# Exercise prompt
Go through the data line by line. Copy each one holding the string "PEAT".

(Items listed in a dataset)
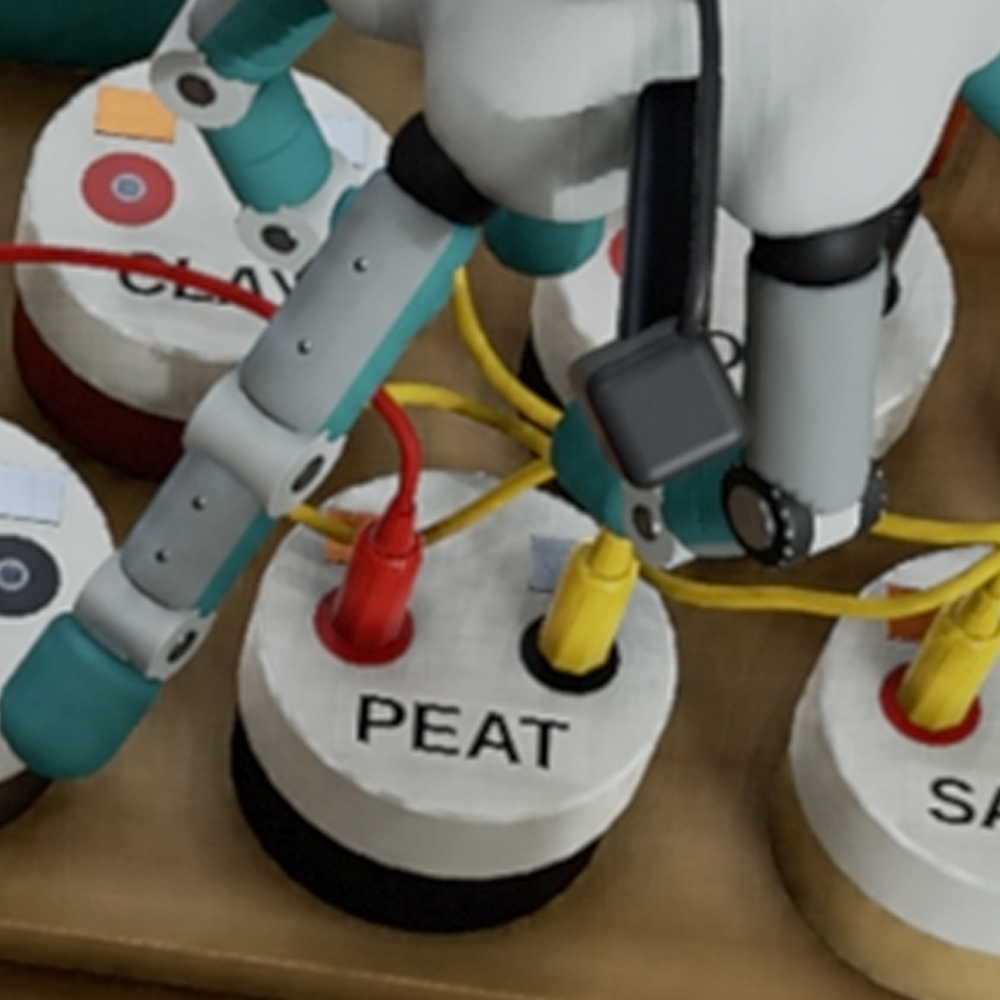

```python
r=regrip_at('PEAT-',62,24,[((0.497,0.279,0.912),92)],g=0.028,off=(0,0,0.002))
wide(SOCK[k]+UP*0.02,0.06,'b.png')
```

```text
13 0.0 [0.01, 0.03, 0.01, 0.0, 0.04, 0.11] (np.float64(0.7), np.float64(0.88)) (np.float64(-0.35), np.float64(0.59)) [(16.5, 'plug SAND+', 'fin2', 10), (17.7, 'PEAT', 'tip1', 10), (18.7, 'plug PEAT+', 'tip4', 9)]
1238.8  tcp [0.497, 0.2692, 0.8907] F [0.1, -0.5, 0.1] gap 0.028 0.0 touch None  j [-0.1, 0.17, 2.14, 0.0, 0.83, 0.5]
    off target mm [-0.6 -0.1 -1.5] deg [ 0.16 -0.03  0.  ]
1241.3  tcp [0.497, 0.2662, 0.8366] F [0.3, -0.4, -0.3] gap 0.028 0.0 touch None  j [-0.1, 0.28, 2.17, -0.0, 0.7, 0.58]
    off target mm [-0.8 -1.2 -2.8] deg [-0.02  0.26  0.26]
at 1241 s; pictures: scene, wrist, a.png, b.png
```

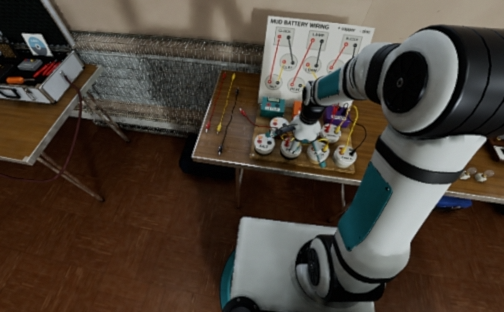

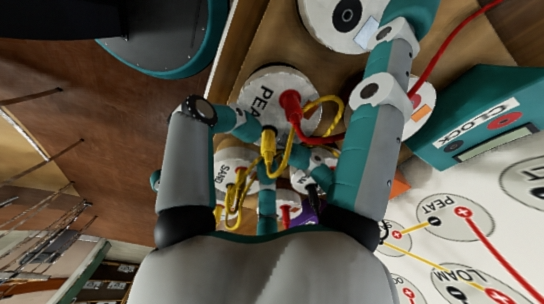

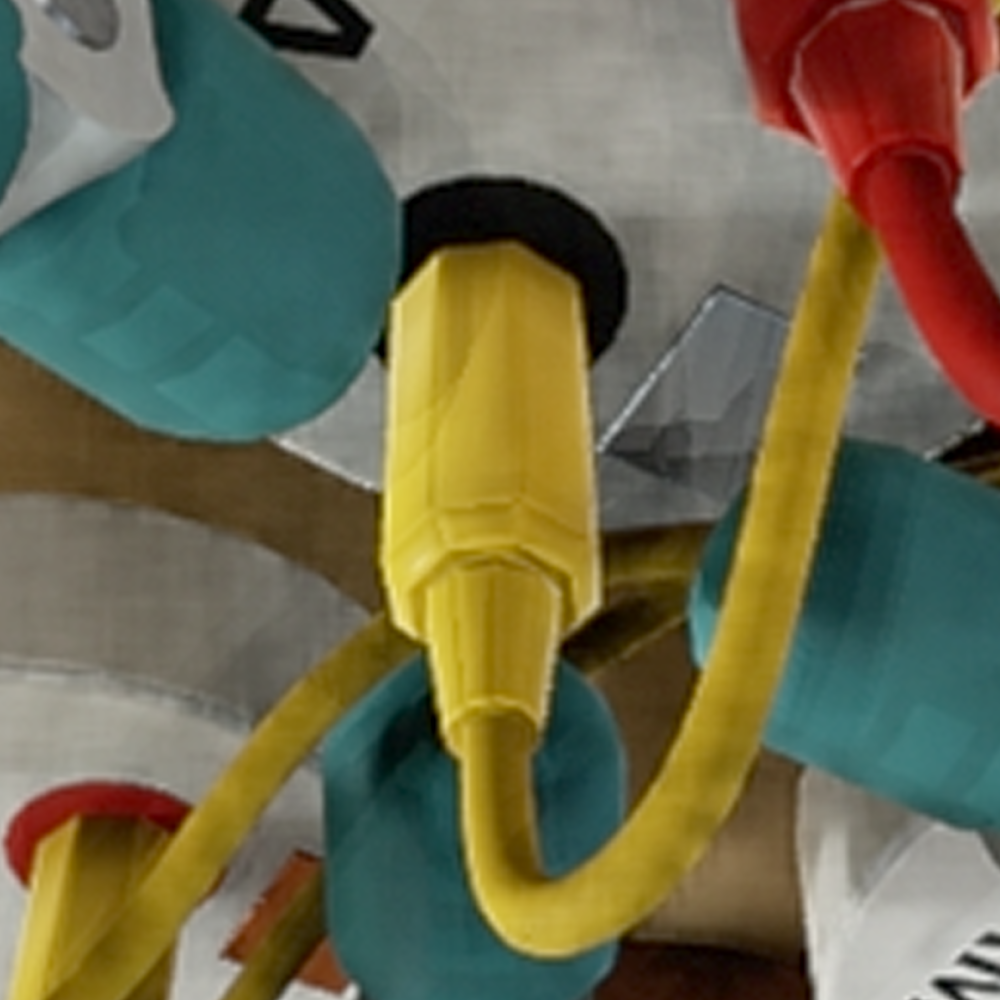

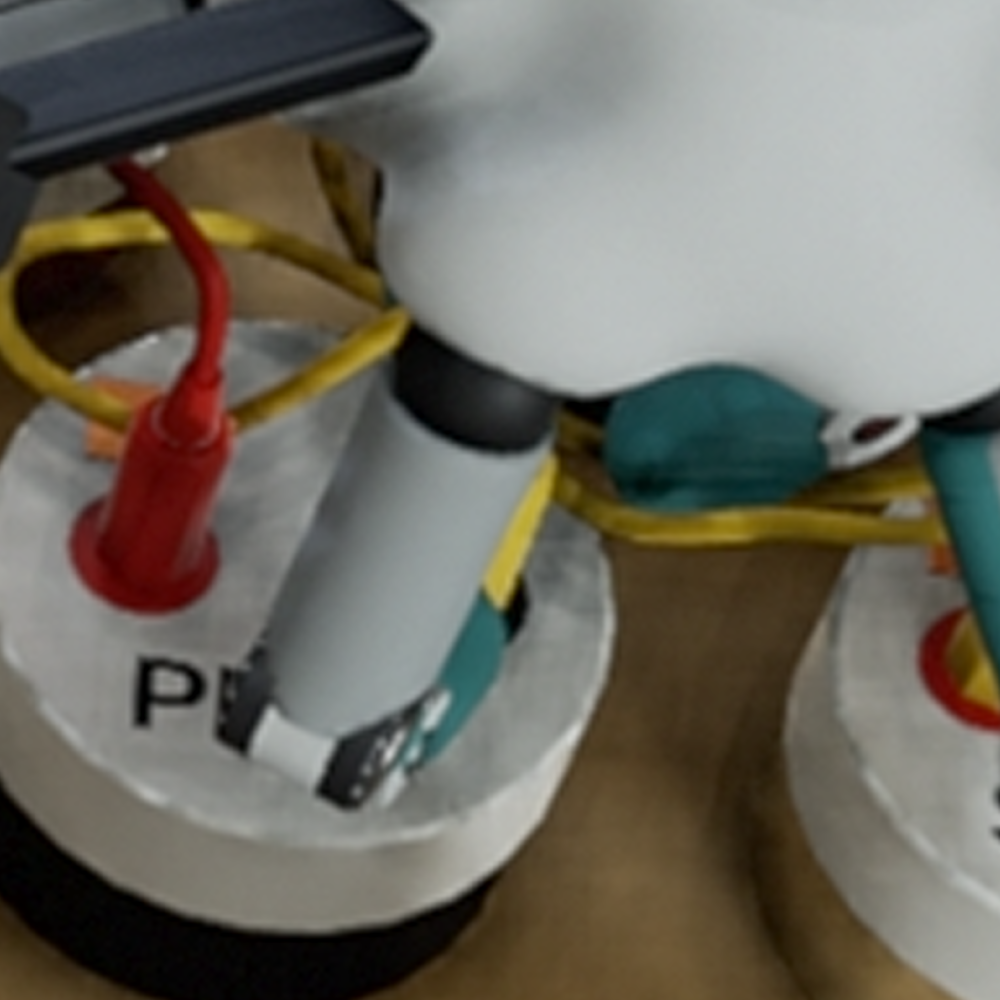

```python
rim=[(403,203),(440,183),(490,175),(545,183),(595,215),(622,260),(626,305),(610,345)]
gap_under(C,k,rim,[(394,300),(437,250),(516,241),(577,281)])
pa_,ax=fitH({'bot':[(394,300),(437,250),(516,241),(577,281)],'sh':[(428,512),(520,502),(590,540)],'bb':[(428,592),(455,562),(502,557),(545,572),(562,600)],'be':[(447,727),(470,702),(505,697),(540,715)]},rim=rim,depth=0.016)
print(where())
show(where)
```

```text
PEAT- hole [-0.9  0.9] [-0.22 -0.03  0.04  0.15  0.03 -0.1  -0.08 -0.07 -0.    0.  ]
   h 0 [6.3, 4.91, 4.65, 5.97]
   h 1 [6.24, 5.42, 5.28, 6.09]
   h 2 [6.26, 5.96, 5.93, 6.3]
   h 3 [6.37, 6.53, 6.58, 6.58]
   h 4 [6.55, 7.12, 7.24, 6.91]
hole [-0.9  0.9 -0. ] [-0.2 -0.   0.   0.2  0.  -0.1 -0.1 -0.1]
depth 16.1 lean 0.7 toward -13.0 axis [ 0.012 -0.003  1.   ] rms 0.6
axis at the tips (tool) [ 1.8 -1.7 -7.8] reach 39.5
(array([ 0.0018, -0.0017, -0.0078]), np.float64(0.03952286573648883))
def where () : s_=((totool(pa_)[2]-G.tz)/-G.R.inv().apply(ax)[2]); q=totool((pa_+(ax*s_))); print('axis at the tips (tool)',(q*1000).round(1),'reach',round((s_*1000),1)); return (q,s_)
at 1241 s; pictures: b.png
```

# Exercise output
r=regrip_at('PEAT-',62,24,[((0.497,0.279,0.912),92)],g=0.028,off=(0,0,0.002))
13 0.0 [0.01, 0.03, 0.01, 0.0, 0.04, 0.11] (np.float64(0.7), np.float64(0.88)) (np.float64(-0.35), np.float64(0.59)) [(16.5, 'plug SAND+', 'fin2', 10), (17.7, 'PEAT', 'tip1', 10), (18.7, 'plug PEAT+', 'tip4', 9)]
PEAT- hole [-0.9  0.9] [-0.22 -0.03  0.04  0.15  0.03 -0.1  -0.08 -0.07 -0.    0.  ]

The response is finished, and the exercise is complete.